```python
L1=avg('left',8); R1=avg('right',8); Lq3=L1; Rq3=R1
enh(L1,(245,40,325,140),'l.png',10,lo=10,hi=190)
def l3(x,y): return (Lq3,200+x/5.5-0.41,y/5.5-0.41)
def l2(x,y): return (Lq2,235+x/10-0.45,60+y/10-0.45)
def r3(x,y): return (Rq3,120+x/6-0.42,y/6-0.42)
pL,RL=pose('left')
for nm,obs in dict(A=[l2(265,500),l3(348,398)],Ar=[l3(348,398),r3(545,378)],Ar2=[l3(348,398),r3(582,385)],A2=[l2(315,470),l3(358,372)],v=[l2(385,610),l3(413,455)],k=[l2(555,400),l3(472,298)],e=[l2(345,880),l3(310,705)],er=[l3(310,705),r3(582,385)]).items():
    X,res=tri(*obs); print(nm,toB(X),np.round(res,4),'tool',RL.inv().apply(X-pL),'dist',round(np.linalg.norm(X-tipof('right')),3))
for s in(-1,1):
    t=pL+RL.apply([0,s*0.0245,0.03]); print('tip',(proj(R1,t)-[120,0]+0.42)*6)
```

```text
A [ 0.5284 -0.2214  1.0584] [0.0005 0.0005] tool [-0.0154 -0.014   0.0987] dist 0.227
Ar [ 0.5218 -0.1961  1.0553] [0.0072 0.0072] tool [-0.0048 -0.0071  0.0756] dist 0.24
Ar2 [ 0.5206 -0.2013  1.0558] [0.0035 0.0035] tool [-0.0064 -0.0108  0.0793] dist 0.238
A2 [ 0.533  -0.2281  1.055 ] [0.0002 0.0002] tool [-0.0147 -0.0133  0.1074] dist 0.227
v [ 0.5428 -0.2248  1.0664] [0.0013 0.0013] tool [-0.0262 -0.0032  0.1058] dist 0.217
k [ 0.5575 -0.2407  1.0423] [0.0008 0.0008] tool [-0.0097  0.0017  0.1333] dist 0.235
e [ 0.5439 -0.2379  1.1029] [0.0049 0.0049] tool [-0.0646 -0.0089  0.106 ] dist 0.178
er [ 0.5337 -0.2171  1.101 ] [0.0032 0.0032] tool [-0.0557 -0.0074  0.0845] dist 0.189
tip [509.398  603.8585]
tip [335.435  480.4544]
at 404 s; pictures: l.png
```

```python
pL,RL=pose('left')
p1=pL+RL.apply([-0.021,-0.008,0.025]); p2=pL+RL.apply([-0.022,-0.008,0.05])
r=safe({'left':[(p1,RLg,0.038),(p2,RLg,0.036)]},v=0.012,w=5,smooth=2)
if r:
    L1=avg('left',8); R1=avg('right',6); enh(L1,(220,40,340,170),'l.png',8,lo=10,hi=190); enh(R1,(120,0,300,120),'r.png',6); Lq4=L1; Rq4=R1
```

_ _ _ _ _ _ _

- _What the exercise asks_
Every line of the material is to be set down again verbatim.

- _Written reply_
```python
L1=avg('left',8); R1=avg('right',8); Lq3=L1; Rq3=R1
enh(L1,(245,40,325,140),'l.png',10,lo=10,hi=190)
def l3(x,y): return (Lq3,200+x/5.5-0.41,y/5.5-0.41)
def l2(x,y): return (Lq2,235+x/10-0.45,60+y/10-0.45)
def r3(x,y): return (Rq3,120+x/6-0.42,y/6-0.42)
pL,RL=pose('left')
for nm,obs in dict(A=[l2(265,500),l3(348,398)],Ar=[l3(348,398),r3(545,378)],Ar2=[l3(348,398),r3(582,385)],A2=[l2(315,470),l3(358,372)],v=[l2(385,610),l3(413,455)],k=[l2(555,400),l3(472,298)],e=[l2(345,880),l3(310,705)],er=[l3(310,705),r3(582,385)]).items():
    X,res=tri(*obs); print(nm,toB(X),np.round(res,4),'tool',RL.inv().apply(X-pL),'dist',round(np.linalg.norm(X-tipof('right')),3))
for s in(-1,1):
    t=pL+RL.apply([0,s*0.0245,0.03]); print('tip',(proj(R1,t)-[120,0]+0.42)*6)
```

```text
A [ 0.5284 -0.2214  1.0584] [0.0005 0.0005] tool [-0.0154 -0.014   0.0987] dist 0.227
Ar [ 0.5218 -0.1961  1.0553] [0.0072 0.0072] tool [-0.0048 -0.0071  0.0756] dist 0.24
Ar2 [ 0.5206 -0.2013  1.0558] [0.0035 0.0035] tool [-0.0064 -0.0108  0.0793] dist 0.238
A2 [ 0.533  -0.2281  1.055 ] [0.0002 0.0002] tool [-0.0147 -0.0133  0.1074] dist 0.227
v [ 0.5428 -0.2248  1.0664] [0.0013 0.0013] tool [-0.0262 -0.0032  0.1058] dist 0.217
k [ 0.5575 -0.2407  1.0423] [0.0008 0.0008] tool [-0.0097  0.0017  0.1333] dist 0.235
e [ 0.5439 -0.2379  1.1029] [0.0049 0.0049] tool [-0.0646 -0.0089  0.106 ] dist 0.178
er [ 0.5337 -0.2171  1.101 ] [0.0032 0.0032] tool [-0.0557 -0.0074  0.0845] dist 0.189
tip [509.398  603.8585]
tip [335.435  480.4544]
at 404 s; pictures: l.png
```

```python
pL,RL=pose('left')
p1=pL+RL.apply([-0.021,-0.008,0.025]); p2=pL+RL.apply([-0.022,-0.008,0.05])
r=safe({'left':[(p1,RLg,0.038),(p2,RLg,0.036)]},v=0.012,w=5,smooth=2)
if r:
    L1=avg('left',8); R1=avg('right',6); enh(L1,(220,40,340,170),'l.png',8,lo=10,hi=190); enh(R1,(120,0,300,120),'r.png',6); Lq4=L1; Rq4=R1
```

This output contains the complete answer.